No dia 22 de julho, o Palmeiras voltou a campo após a longa pausa para a Copa do Mundo passando uma impressão positiva que iria se desvanecer nas semanas seguintes. Naquela quarta-feira à noite, mesmo com desfalques importantes, a equipe derrotou o Coritiba por 3 a 1, no Paraná, e fechou o seu melhor primeiro turno na história dos pontos corridos do Brasileirão. De lá para cá, o Verdão fez seis jogos, por três competições diferentes, com um baixo aproveitamento de 44,4% (duas vitórias, dois empates e duas derrotas).
Um aspecto que chama atenção nessa série negativa é o acúmulo de resultados ruins em casa. No período, o Palmeiras perdeu pela primeira vez no Nubank Parque no Brasileirão de 2026 e empatou outros dois jogos diante de sua torcida, incluindo o confronto de ida pelas oitavas de final da Copa Libertadores. Assim, somente na Copa do Brasil o Alviverde triunfou como mandante nesta segunda parte da temporada.
Os melhores resultados, não necessariamente acompanhados de bom desempenho, têm sido longe de casa. Além da vitória sobre o Coritiba, o Palmeiras goleou o Vitória, resultado construído após o adversário ter dois atletas expulsos, também pelo Brasileirão. Na Copa do Brasil, a seta se inverteu, com triunfo por 3 a 0 sobre o Fortaleza em São Paulo e derrota na volta por 3 a 2, em confronto que os cearenses mandaram na Arena Pantanal, no Mato Grosso.
O mau momento da equipe gera apreensão na torcida. Em especial, pelo temor de ver a repetição do cenário de 2025. No ano passado, o Verdão perdeu fôlego na reta final e foi vice-campeão do Brasileirão e da Libertando, terminando ambas as competições atrás do Flamengo.
Cadê a eficácia? Onde está a inspiração do Palmeiras?
O gol do Cerro Porteño aos 48 minutos do segundo tempo ratificou o mau momento. Afinal, ao empatar por 1 a 1 com os paraguaios, na última quarta-feira (12), o Palmeiras chegou a três partidas consecutivas sem vencer. Em cada um desses confrontos, Abel Ferreira elegeu um aspecto em particular para justificar o resultado. No jogo da Libertadores, "falta de eficácia" foi a razão número um.

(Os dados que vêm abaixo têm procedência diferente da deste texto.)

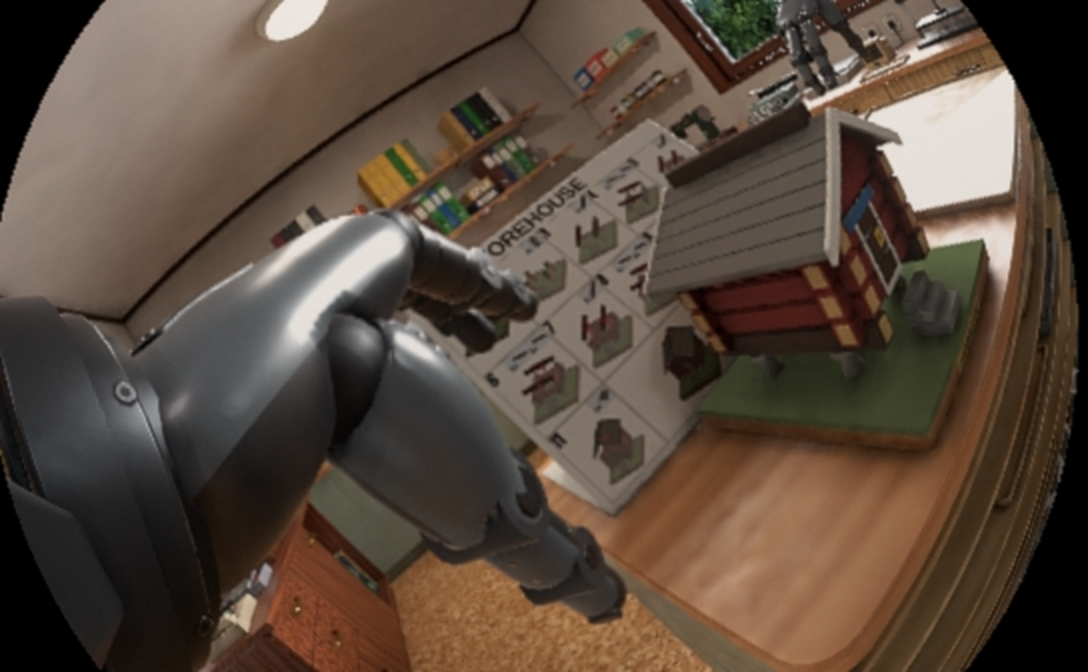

"Fizemos um jogo com volume, com oportunidades. Se me disser que com pouca eficácia, eu tenho que concordar com você, porque quem tem essas seis ou sete oportunidades e só faz um gol em jogo de Libertadores, sim, temos que nos queixar da falta de eficácia", argumentou.
Três dias antes, após empate por 0 a 0 com o Internacional, o técnico português pinçou outro substantivo feminino, inspiração, para explicar o desempenho alviverde. Porém, Abel também considerou a postura defensiva do adversário em sua avaliação. Para isso, recorreu à expressão um tanto crítica "estacionar o ônibus".
"Uma parte é da responsabilidade e mérito do nosso adversário e a outra é falta de inspiração nossa. Na Inglaterra, usam um termo, mas eu não quero utilizar aqui. Mas foi isso que o adversário fez, estacionar o ônibus à frente do gol e esperar pelas transições", diss.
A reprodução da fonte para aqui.